The mindset shift that made my creative life possible

When I’m running my textile art workshops, I often hear women describe those creative hours as a luxury. There’s a sense that they’ve negotiated an escape from the responsibilities of life, and they treasure every moment.

My Textile art workshops at Made and Making.

Women with a partner and children at home seem, in particular, to feel that time for themselves can only be justified if everyone else’s needs are already being met. I have a partner and two children, and really relate to this feeling.

But why should this be the case? Is ‘mum guilt’ hardwired into us? Do we, deep down, feel disapproval if we prioritise our own fulfilment over our families? Does every household chore really have to be done before we can sit down to create?

I’ve learnt that consistently putting others first will soon leave you running on empty, and that eventually your family will suffer too. But I needed help to re-organise my thinking and to feel confident in my need for artistic expression.

whole heartily letting myself live a creative life

I knew I’d found what I needed when I heard about Ali Mapletoft, a business mentor who guides and supports women as they build creative businesses. Signing up to work with her was the best investment I could have made.  Ali helped me clarify what’s important to me and let go of thoughts that hold me back, including what she calls ‘the devil in the dishwasher’. If ever I fall back into old ways of thinking, with my work slipping down my priority list, she picks me up on it and urges me forward.

Another source of inspiration has been a book called ‘Big Magic: Creative Living Beyond Fear’. Elizabeth Gilbert argues that by living a creative life, and following our dreams, we teach those around us, particularly our children, to do the same.

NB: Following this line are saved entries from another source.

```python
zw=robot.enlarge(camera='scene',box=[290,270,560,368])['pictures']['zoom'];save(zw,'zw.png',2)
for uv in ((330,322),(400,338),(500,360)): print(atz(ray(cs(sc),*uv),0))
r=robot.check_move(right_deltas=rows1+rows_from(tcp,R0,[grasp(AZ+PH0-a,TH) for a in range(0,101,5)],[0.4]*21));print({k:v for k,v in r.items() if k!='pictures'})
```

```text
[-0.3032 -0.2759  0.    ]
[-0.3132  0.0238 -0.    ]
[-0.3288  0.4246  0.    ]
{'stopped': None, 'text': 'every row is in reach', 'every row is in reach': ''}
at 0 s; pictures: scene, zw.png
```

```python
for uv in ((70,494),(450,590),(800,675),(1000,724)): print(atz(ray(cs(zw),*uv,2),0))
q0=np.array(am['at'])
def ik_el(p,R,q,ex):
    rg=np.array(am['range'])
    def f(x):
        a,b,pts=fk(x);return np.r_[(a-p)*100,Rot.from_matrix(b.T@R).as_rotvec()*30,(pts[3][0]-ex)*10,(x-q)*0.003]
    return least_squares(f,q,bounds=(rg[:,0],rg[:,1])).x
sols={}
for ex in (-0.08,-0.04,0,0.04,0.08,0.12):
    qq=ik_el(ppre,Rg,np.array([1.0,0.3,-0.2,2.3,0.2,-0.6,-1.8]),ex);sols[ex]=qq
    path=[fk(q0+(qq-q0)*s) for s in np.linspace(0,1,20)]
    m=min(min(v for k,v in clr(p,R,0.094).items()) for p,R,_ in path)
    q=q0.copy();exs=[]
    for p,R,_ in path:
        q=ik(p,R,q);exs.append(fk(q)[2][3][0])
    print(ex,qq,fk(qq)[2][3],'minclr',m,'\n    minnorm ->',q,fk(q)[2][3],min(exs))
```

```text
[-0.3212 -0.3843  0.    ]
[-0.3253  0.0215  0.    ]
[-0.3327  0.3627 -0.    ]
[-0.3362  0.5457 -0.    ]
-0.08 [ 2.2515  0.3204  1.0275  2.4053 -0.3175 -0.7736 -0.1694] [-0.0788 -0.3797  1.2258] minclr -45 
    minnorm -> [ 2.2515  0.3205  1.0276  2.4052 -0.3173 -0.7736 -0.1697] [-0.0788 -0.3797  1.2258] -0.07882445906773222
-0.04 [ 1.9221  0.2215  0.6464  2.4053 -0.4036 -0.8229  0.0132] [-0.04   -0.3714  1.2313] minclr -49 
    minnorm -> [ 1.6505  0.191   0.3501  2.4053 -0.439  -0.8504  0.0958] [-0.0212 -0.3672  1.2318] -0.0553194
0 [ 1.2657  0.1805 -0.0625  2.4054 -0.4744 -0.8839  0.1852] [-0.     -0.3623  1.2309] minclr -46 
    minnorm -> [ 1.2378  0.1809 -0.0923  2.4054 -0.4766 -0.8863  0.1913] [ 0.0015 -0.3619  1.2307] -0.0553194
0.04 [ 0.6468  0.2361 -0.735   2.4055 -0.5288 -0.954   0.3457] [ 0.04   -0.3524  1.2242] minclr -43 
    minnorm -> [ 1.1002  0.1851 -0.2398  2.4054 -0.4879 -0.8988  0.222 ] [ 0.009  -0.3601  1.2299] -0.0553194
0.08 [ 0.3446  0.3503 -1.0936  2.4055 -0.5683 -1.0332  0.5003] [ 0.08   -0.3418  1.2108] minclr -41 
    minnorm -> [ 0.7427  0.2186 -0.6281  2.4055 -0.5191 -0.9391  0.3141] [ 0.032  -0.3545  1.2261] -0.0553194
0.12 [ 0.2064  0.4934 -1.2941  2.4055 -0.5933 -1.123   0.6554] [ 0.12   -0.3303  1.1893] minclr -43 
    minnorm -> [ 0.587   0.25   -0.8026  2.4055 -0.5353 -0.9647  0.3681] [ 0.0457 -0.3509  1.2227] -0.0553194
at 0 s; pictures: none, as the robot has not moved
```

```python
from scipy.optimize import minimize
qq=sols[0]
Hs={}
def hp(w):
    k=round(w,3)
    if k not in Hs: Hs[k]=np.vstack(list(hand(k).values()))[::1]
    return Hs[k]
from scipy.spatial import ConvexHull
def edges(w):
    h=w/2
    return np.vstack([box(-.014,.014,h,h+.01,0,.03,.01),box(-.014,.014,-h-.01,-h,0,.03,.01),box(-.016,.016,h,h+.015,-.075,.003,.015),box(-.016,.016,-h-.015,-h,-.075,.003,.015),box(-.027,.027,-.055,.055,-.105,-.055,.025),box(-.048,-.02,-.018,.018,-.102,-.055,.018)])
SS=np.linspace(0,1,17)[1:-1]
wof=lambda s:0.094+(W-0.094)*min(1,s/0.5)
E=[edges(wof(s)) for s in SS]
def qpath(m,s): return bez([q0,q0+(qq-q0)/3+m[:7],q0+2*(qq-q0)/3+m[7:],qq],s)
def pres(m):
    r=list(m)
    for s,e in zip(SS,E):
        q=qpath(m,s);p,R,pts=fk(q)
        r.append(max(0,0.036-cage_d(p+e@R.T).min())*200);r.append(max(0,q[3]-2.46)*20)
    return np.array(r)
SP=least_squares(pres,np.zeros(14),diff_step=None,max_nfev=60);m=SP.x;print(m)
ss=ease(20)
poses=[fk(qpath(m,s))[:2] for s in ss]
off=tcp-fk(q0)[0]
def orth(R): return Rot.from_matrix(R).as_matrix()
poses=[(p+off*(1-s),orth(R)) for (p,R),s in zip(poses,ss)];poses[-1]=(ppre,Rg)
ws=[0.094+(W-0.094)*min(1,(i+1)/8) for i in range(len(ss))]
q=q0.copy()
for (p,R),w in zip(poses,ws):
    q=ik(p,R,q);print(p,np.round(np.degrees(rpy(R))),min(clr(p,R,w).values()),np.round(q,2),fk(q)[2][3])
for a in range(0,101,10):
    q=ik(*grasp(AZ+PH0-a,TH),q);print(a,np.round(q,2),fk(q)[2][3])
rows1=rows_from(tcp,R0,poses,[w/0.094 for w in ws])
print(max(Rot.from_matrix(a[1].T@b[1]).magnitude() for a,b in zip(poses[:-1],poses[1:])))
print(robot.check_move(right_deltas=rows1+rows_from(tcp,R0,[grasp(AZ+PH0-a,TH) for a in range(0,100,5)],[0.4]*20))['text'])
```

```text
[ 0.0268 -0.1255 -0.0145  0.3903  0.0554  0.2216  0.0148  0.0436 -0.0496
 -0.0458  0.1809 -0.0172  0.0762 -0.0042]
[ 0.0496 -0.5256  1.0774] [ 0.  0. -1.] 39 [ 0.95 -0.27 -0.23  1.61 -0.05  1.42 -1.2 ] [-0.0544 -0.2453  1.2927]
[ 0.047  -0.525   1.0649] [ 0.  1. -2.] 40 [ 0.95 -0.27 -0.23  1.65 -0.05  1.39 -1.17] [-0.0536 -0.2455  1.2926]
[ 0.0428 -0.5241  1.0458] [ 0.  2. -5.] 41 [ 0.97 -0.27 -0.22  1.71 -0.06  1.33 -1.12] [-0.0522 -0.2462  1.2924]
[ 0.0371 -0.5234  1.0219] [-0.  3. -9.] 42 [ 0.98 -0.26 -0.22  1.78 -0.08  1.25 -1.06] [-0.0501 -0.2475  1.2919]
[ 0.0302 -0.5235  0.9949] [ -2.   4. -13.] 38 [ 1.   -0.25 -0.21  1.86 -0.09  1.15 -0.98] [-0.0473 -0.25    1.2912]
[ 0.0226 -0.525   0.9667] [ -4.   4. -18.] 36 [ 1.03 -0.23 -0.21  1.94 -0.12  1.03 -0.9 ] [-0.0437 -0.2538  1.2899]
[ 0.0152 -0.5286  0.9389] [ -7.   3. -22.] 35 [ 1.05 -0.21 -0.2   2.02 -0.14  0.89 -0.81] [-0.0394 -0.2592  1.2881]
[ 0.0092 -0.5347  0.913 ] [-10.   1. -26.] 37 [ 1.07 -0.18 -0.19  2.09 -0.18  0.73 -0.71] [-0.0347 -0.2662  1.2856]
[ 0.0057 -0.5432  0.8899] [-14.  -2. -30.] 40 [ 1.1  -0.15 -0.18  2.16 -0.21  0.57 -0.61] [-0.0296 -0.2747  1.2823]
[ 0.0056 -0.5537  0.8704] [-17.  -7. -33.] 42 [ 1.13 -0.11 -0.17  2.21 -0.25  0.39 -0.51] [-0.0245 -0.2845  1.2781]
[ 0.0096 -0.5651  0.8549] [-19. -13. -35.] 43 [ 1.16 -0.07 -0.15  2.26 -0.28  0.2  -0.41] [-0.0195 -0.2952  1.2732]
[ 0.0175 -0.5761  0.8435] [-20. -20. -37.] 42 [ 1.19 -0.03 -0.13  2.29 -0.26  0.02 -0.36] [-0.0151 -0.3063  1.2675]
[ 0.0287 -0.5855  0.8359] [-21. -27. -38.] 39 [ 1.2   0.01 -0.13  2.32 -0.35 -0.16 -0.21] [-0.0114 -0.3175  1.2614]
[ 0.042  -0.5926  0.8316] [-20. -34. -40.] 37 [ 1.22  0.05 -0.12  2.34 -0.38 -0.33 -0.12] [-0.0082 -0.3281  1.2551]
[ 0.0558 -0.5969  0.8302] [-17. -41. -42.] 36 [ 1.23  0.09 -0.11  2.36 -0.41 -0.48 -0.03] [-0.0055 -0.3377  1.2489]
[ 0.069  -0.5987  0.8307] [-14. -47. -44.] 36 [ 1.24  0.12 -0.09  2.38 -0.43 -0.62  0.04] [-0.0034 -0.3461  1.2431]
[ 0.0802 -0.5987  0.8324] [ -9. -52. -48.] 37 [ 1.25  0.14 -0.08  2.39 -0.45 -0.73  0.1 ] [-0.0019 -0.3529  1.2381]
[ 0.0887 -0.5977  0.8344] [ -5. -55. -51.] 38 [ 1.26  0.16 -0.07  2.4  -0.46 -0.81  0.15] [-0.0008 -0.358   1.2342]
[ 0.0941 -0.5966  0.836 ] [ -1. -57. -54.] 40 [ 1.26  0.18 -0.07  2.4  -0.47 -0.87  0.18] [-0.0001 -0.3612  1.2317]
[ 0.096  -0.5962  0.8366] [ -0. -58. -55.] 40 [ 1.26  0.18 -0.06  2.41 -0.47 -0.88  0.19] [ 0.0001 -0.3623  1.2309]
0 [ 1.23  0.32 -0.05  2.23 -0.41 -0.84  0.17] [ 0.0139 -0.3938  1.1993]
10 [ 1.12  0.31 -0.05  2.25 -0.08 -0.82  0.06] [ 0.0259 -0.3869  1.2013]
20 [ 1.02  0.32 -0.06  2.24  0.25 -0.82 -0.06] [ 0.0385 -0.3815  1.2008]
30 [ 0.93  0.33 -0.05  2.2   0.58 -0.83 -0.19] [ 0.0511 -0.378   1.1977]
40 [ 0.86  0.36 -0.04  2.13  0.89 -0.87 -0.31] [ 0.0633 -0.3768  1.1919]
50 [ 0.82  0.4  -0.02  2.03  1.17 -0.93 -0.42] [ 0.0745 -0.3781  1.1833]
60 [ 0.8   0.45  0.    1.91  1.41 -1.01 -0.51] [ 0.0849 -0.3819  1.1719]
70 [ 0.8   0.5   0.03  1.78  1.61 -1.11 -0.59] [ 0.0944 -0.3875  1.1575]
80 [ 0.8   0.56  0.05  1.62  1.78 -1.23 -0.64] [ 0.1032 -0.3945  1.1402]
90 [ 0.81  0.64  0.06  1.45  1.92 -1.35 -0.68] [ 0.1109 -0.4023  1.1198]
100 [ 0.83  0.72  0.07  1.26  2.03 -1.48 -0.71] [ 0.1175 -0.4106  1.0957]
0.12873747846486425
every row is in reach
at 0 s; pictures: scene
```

She asks the question, ‘Do you have the courage to bring forth this work? The treasures that are hidden inside you are hoping you will say YES’.

All this has helped me to value my art, and to see my creativity as a gift to my family, rather than something I need to justify. Being creative has enriched and healed me, and friends and family benefit from a happier, calmer and more fulfilled me. I found balance in my life.

And then came lockdown. Agh!

Like most other parents, I wondered how on earth I would manage to work with two children at home. All day. Every day. And it wasn’t easy! I had to accept that the house would get messy, and that the kids might have more screen-time than I’d like. But I was determined that it wouldn’t be my art that would suffer.

I came across the book ‘The Miracle Morning’ by Hal Elrod. To a night owl like me, his suggestion of getting up early to make time for yourself was not an attractive one. But, needing to find time from somewhere, I gave it a go, and set my alarm for 5.30am. And I loved it! Painting in a quiet house, with everyone else asleep, and hearing only the birds outside, was utter bliss.

The added benefit was that I was calmer for the rest of the day because I had begun by achieving what was most important to me.  

And the result was that I managed to continue my creative business throughout lockdown. In fact it was busier than ever!

Fellow creatives asked how I could be working so much. The answer was that I simply couldn’t live without art, and had to find a way to fit it in.

In my happy place – painting!

If you find yourself saying that you don’t have time for creativity – or indeed for anything else that you love – then my advice is to be brave. Know that your fulfilment is important. Work out what your deep-rooted assumptions, fears or excuses are, and challenge them.

If you can shift your mindset, and make simple changes to your routine, it’s amazing what becomes possible.